The National Labor Relations Board (NLRB) took “a major, but not unexpected, step” Tuesday when it announced a new proposed rule that would require employers to notify employees of their rights under the National Labor Relations Act (NLRA). Among other things, employers would have to let employees know that they have the right to “[t]ake action with one or more co-employees to improve your working conditions by, among other means, raising work-related complaints directly with your employer or with a government agency, and seeking help from the union,” as well as engaging in strikes and picketing. Covered businesses would be required to place a government-furnished poster — “Employee Rights under the National Labor Relations Act” — in prominent places in their work site and electronically, if that is the usual means of communicating with employees.

“The NLRB has never tried to impose — on all employers — such a notice requirement,” says J. Robert Brame, a Washington, D.C. attorney with McGuireWoods LLP and co-editor of Federal Employment Law Insider. In effect, the NLRB is creating a new unfair labor practice (ULP) — failure to post a new Board-drafted notice. The assumed ‘employee lack of knowledge’ was addressed earlier in one of President Obama’s first executive orders, but it was limited to federal contractors. This goes much, much further.”

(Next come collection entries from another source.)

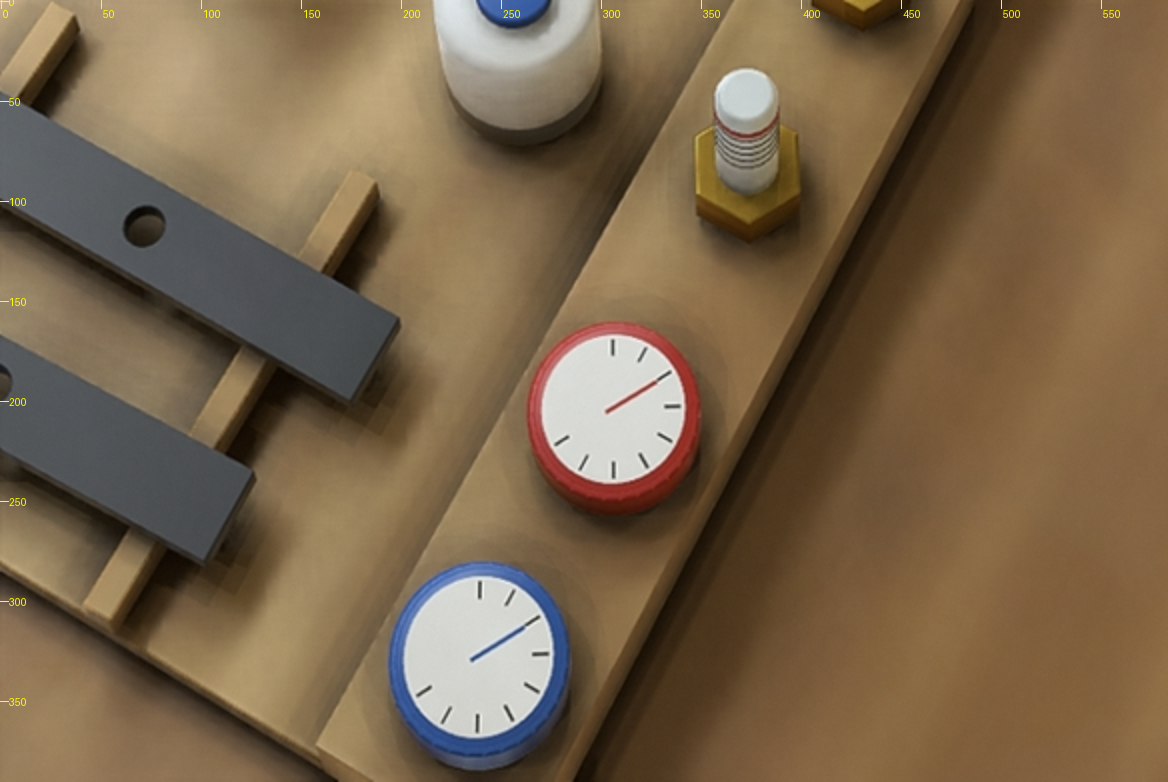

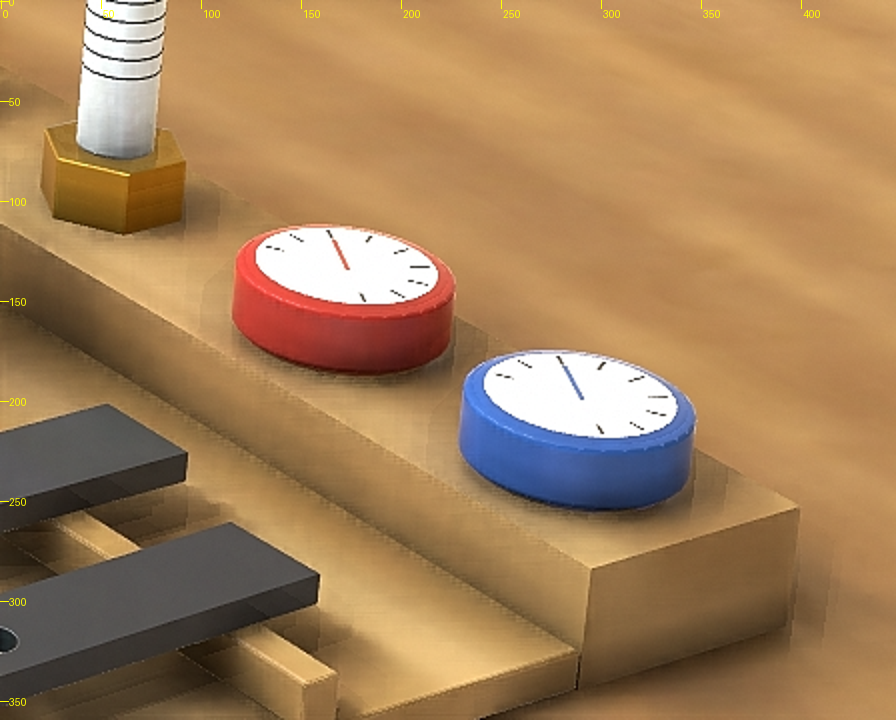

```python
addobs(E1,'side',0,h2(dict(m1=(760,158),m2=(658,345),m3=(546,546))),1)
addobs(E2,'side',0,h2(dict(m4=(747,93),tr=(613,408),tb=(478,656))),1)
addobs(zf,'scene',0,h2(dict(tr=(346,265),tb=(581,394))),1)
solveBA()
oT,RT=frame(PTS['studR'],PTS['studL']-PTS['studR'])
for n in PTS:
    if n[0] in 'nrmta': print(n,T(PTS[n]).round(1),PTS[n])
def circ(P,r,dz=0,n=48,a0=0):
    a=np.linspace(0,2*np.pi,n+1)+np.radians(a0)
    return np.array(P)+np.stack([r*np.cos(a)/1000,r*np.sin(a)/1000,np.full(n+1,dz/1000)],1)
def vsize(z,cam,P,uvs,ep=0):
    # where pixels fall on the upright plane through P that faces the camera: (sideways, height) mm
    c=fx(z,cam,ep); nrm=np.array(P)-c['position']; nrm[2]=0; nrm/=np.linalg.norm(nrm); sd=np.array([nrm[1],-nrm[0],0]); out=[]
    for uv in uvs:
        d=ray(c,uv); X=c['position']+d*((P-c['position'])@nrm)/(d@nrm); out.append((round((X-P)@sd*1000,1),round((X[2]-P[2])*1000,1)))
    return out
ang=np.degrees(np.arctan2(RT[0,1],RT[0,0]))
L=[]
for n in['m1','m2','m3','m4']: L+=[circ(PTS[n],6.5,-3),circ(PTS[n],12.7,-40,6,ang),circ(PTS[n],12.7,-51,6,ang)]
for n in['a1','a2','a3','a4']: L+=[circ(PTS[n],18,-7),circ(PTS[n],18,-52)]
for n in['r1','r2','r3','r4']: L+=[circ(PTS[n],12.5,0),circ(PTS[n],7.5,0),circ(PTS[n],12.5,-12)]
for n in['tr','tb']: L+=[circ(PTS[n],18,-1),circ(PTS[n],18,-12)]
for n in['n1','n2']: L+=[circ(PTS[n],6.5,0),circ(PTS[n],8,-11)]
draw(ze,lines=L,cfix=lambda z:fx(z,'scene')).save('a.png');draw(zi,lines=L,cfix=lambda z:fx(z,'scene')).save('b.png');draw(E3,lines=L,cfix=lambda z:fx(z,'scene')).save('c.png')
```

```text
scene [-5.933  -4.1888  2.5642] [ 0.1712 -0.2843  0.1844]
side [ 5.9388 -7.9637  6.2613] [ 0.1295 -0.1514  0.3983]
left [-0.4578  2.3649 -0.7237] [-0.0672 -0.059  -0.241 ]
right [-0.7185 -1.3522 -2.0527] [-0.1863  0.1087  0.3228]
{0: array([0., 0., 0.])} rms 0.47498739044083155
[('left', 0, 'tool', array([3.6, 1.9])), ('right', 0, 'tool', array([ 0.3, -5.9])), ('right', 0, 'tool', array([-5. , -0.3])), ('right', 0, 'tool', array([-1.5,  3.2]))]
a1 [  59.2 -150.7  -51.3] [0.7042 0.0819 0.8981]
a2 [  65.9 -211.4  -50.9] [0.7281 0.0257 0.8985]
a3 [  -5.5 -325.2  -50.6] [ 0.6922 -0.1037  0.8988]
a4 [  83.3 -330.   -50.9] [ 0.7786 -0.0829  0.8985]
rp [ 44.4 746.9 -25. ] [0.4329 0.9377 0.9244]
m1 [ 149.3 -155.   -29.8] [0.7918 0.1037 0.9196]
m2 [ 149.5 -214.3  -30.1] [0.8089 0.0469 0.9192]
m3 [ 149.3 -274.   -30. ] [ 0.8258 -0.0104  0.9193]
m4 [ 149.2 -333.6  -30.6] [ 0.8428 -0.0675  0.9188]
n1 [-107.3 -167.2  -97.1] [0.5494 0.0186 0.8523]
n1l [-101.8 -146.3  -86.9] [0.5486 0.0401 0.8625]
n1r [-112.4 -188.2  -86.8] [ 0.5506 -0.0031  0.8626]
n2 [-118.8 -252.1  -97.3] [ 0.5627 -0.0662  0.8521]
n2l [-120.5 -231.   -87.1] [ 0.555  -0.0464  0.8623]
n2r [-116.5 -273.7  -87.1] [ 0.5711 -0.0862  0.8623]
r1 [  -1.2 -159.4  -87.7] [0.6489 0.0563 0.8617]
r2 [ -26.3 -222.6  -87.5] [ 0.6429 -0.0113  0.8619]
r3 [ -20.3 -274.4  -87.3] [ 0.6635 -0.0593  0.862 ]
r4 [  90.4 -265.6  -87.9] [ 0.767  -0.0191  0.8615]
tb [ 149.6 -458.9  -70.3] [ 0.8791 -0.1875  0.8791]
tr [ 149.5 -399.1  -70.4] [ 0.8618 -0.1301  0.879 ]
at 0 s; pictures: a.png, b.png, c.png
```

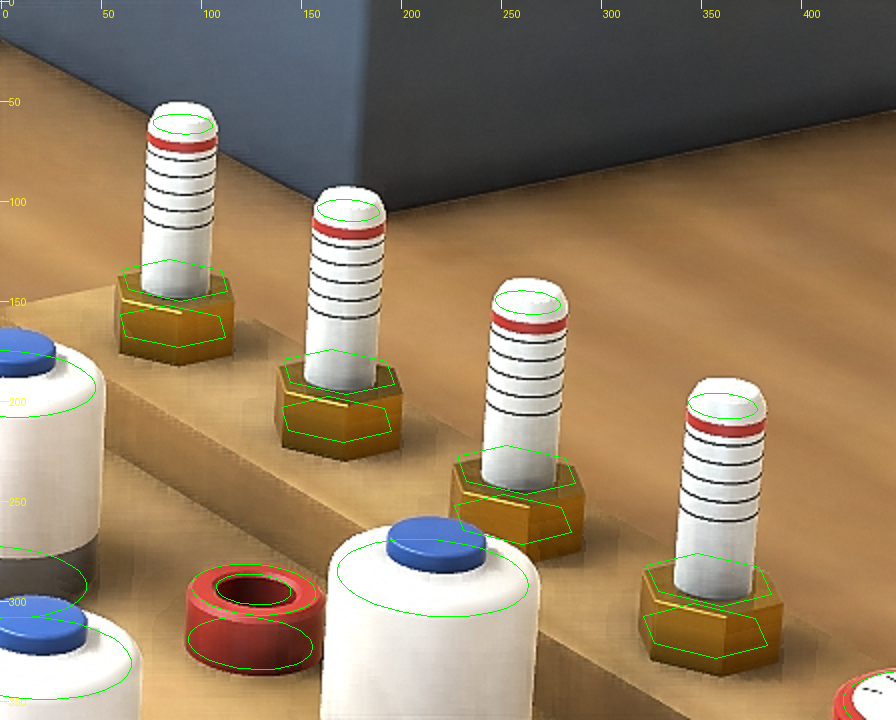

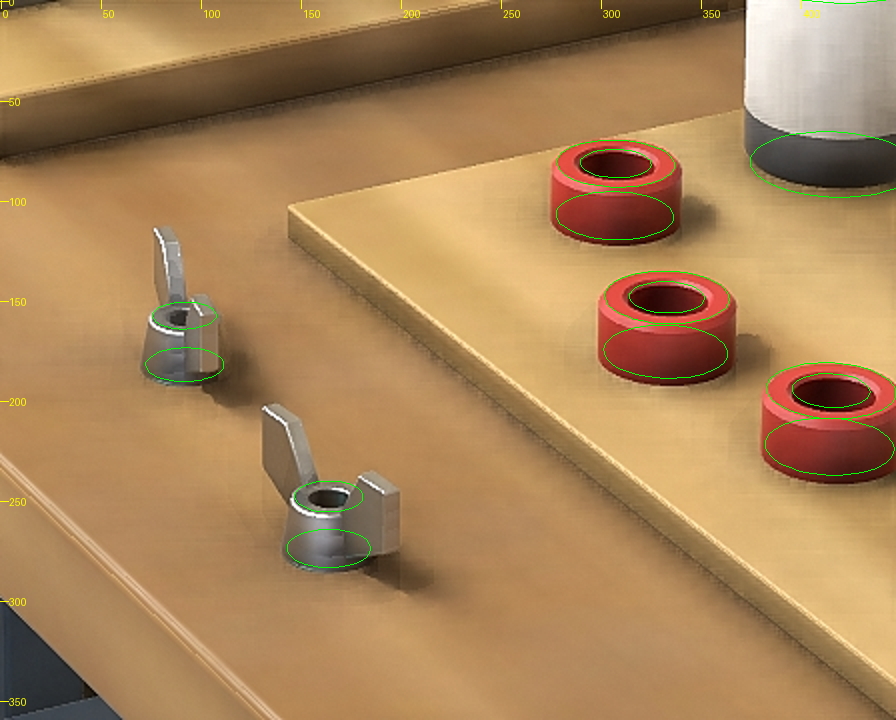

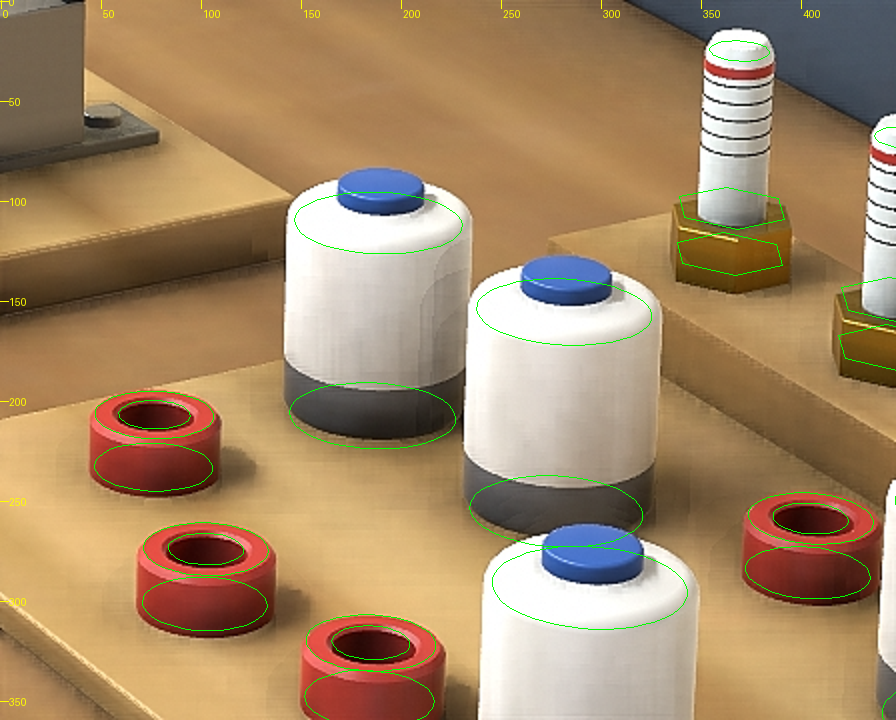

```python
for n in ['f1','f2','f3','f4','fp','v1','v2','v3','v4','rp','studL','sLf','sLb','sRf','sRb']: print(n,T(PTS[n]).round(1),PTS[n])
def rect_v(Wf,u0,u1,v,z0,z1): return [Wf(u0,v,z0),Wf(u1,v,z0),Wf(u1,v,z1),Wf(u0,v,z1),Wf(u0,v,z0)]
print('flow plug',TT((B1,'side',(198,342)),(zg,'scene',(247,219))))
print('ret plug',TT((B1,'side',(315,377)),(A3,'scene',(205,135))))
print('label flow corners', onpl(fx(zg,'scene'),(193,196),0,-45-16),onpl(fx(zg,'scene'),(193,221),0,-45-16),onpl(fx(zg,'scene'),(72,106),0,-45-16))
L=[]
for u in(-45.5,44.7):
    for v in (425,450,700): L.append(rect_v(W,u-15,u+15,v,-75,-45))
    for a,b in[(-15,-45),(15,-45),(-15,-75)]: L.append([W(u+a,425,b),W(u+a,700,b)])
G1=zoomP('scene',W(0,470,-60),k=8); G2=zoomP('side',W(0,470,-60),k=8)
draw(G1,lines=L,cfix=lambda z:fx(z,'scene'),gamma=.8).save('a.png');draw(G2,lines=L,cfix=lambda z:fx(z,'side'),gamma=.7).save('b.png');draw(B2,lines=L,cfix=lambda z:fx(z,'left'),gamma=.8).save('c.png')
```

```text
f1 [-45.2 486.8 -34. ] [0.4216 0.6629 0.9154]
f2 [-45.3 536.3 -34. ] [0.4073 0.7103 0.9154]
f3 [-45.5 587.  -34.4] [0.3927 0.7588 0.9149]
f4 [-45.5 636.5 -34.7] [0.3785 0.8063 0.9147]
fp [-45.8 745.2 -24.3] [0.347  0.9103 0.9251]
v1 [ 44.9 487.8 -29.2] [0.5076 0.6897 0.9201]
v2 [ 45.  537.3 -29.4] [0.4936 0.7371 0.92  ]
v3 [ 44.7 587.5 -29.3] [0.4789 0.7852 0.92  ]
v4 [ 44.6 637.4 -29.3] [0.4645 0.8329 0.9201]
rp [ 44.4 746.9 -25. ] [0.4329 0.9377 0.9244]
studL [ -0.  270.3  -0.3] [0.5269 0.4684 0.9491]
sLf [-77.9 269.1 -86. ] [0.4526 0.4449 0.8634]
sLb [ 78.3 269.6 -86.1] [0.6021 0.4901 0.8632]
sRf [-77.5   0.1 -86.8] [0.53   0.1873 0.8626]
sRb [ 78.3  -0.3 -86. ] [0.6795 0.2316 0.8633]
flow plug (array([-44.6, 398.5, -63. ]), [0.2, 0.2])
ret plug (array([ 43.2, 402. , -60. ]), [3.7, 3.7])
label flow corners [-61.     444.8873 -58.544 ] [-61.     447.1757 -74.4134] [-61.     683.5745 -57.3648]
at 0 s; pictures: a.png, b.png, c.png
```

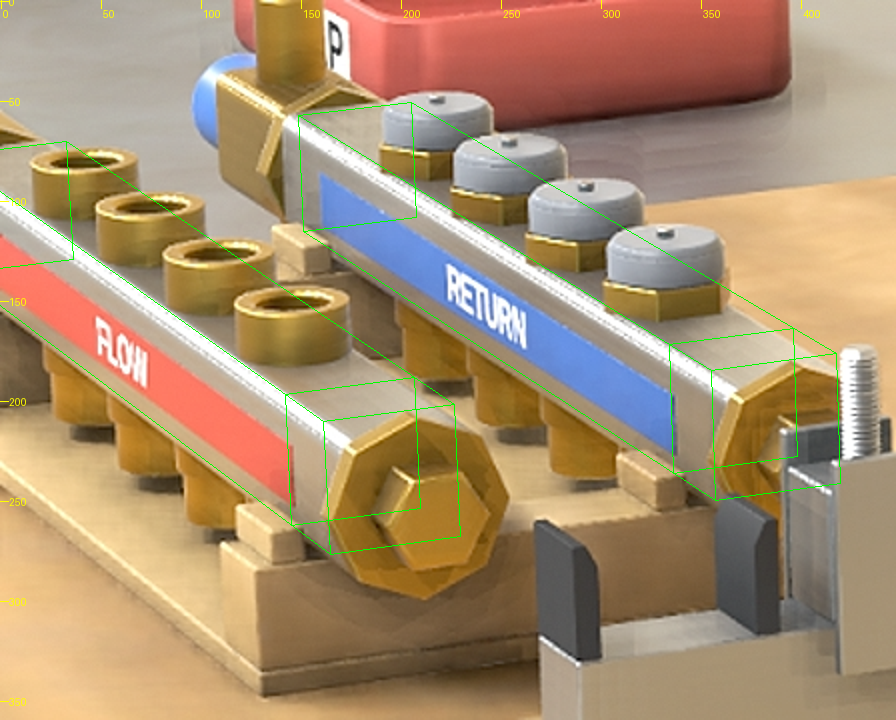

Under the proposed rule, which would apply to all employers governed by the NLRA, noncompliance with the posting requirements:

  • would be considered a ULP;
  • could cause the statute of limitations for filing ULP charges against employers that fail to post the notice to be postponed; and
  • could be considered “evidence of unlawful motive” in ULP cases.

The proposed notice is important to the NLRB because they believe many employees are unaware of their rights under the NLRA. According to the Board, the notice is supposed to increase employees’ knowledge of the law and promote statutory compliance by employers and unions.

Brame also discussed how the proposed rule will require approval from a court of appeals: “Interestingly, the NLRB’s ‘orders’ have no independent force of law. That is why the Board must petition a court of appeals, which in effect changes the request into ‘you must or else.’”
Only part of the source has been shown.